AI can do a lot of what designers do, but let’s also be clear about what AI cannot do (as of now):

  • It cannot typeset a magazine
  • Generally, it sucks at generating pictures of legible words
  • AI does not know how to apply color theory
  • It still struggles with the “uncanny valley”
  • AI has difficulty digesting long, complex instructions for large, complex projects
  • And most importantly, an AI cannot make judgement calls

Without a doubt, AI will improve. The above list is not evergreen. Learn what AI can currently do, use it, and then use those future improvements to become more proficient.

AI as Creative Unintelligence

Learning to use AI sounds like “cheating,” and letting another company profit off the work you’ve already created is frustrating (people also thought using computers in graphic design was cheating, then they thought not hand-coding every website was cheating).

But unfairly profiting off your work is valid.
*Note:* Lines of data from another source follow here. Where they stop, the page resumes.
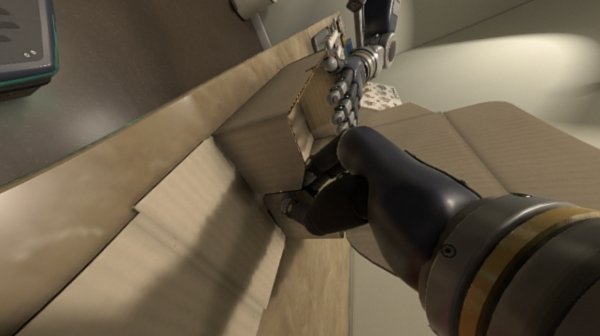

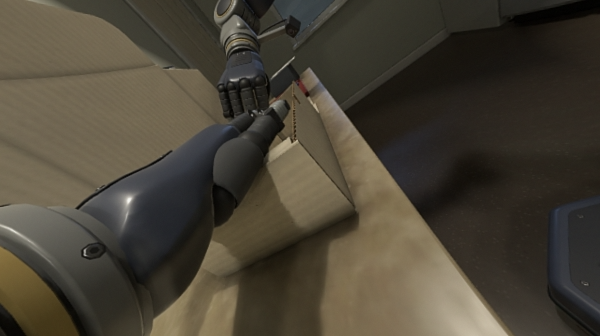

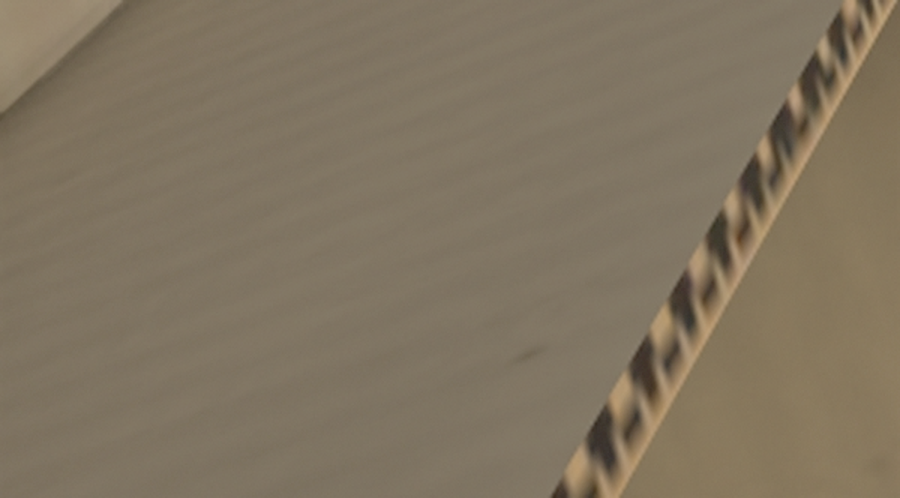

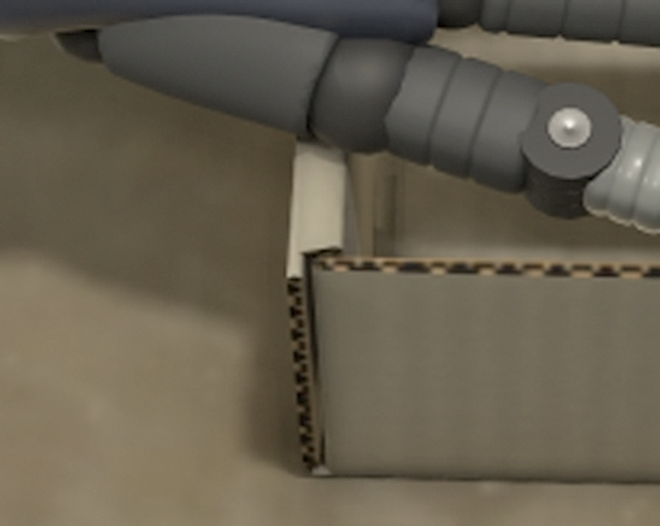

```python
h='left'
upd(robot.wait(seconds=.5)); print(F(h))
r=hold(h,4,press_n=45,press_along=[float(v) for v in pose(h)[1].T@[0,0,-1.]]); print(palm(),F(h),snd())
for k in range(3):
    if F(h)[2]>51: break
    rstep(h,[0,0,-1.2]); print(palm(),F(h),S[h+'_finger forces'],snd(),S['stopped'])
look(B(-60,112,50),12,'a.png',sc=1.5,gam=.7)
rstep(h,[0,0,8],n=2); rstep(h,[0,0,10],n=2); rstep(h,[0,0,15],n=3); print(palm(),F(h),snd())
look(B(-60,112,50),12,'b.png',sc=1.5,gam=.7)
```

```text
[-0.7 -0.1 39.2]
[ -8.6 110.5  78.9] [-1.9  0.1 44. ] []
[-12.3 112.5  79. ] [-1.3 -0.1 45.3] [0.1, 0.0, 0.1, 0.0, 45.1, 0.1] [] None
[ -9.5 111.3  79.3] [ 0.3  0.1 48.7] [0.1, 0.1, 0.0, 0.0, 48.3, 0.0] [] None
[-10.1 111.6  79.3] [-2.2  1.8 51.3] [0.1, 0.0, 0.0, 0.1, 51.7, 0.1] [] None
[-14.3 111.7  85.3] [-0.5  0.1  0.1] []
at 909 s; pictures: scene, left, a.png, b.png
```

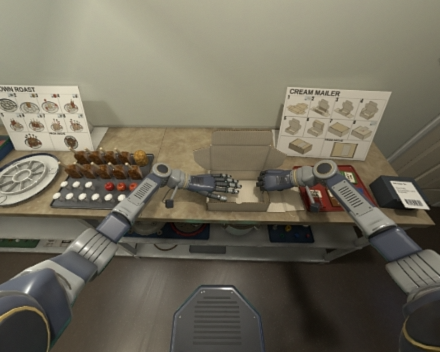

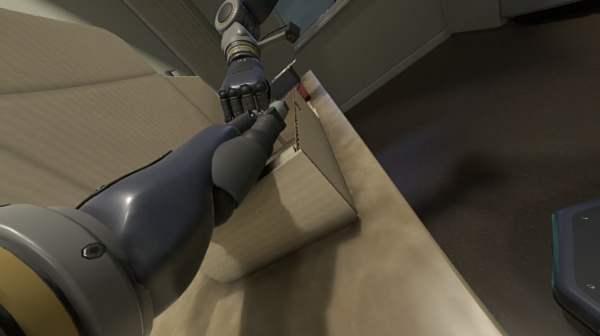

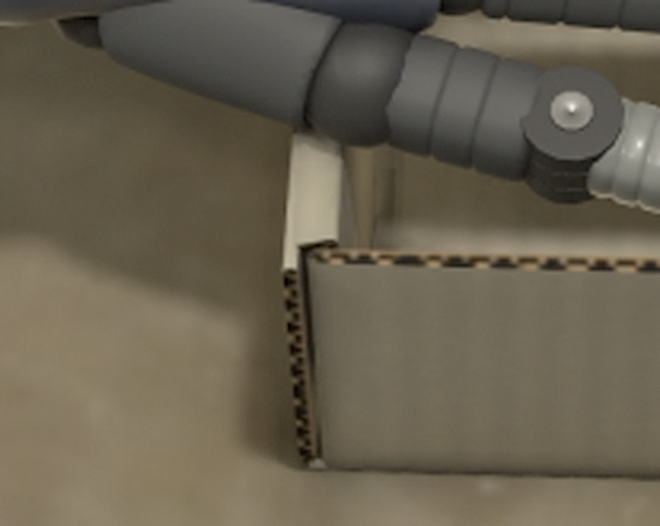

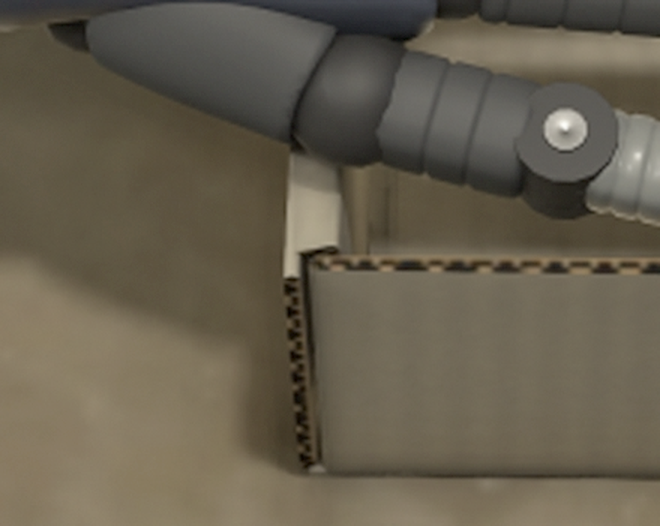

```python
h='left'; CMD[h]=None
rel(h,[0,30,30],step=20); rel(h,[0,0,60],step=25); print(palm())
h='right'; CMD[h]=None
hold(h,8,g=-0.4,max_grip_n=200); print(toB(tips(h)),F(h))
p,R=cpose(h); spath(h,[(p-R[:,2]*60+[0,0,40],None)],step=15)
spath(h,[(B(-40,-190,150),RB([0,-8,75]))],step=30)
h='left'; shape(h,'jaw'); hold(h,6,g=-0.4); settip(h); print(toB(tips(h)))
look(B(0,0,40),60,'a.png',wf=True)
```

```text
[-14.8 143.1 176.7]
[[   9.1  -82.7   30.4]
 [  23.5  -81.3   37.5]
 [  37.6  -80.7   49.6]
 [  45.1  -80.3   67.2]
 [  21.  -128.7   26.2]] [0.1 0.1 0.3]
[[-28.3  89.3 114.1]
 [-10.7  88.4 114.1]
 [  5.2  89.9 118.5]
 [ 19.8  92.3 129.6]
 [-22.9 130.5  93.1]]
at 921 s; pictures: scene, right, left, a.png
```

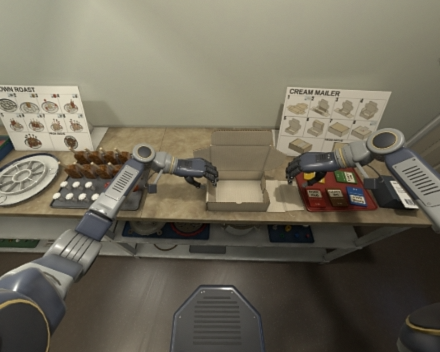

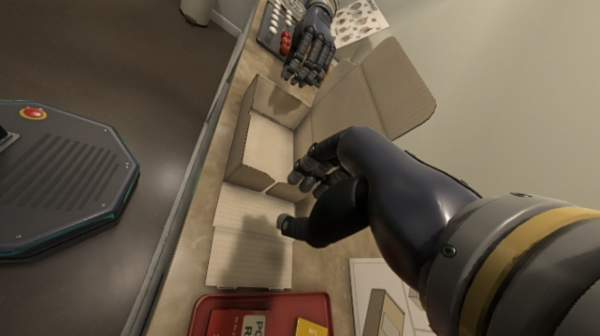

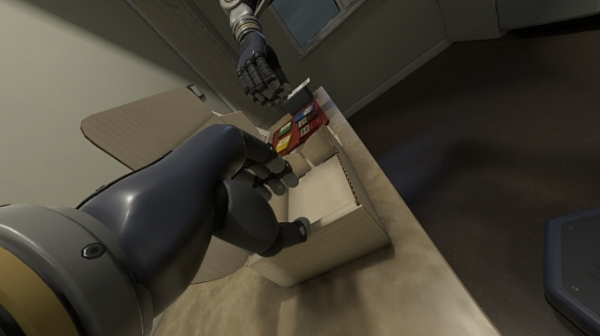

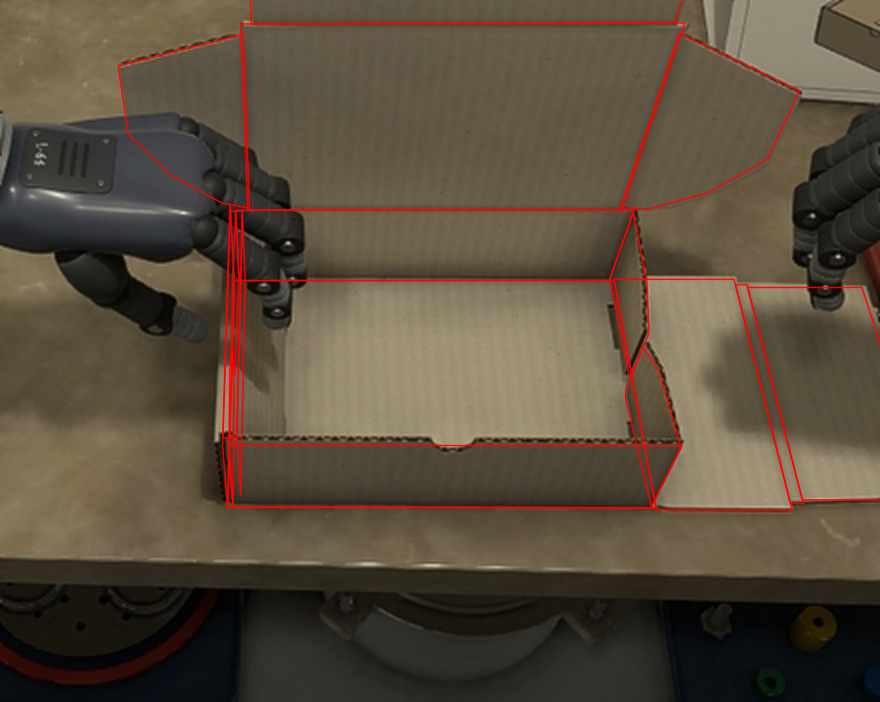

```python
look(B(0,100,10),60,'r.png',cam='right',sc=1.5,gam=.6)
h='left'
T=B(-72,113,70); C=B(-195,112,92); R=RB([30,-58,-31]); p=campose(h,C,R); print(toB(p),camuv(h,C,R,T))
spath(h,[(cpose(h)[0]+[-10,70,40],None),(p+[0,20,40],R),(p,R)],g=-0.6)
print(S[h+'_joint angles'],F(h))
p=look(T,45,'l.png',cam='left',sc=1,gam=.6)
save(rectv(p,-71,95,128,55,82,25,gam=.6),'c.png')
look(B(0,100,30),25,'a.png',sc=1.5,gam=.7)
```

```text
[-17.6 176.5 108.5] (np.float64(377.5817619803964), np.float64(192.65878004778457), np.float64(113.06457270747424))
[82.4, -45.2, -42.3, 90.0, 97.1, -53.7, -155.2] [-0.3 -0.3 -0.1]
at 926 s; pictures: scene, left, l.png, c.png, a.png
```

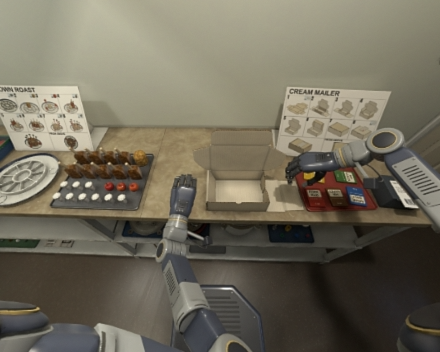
Unfortunately, proving and finding recourse if a company used your work to train an AI sounds like a long, expensive legal battle with precedent against you.

You can, however, protect future work by poisoning the AI’s training data. You can try Nightshade to render visual work unusable if an AI company scrapes it for training data.

But keep in mind, this utility is not foolproof: researchers developed LightShed, which can identify if images have been poisoned and can remove said data poisoning.

LightShed successfully detected NightShade-protected images with 99.98% accuracy and effectively removed the embedded protections from those images. 

utsa.edu

I repeat: you cannot outrun AI.

The Larger Language Model

Unfortunately, the argument can be made that AI further suppresses creatives’ professional valuation, contributions in the marketplace, and influence in culture. AI feeds into the long-held belief that artists’ work is less valuable because it is not measurable and does not have the rules of math or science.

Although everyone enjoys creative work–music, food, movies, books, clothing, interactive games–there still persists a culture around not fairly compensating for that work, as indicated by the following models of thinking:

  • Artists must suffer to make their best work (e.g.: Edgar Allen Poe, Vincent Van Gogh)
  • The “starving artist” stereotype
  • Make it look easy, no matter how much it hurts

The creative arts make a society’s culture: what we listen to, eat, read, wear, and decorate our homes with. If we don’t learn to leverage these tools, we risk letting computers decide our culture–and that’s sounds pretty dystopian.